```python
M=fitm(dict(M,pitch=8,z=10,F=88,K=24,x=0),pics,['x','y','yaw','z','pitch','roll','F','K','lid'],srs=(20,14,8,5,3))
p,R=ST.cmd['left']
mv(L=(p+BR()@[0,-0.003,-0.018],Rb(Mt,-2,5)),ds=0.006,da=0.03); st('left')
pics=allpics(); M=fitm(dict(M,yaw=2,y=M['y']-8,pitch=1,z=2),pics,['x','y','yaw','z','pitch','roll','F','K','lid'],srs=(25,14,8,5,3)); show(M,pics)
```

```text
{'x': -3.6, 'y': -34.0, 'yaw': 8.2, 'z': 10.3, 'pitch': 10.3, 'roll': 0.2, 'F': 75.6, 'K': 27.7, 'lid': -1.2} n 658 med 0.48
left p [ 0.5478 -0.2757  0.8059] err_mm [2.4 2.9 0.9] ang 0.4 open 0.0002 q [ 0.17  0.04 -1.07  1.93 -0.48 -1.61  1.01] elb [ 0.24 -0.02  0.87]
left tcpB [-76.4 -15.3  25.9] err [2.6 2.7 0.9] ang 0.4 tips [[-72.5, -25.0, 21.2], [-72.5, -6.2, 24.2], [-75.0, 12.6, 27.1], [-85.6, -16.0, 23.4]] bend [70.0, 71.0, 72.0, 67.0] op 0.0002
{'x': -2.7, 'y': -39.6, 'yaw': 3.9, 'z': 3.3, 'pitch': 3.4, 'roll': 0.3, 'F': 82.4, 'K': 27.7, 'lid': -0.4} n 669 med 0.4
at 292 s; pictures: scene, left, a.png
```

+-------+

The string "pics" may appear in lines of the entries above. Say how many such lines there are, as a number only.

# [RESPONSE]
2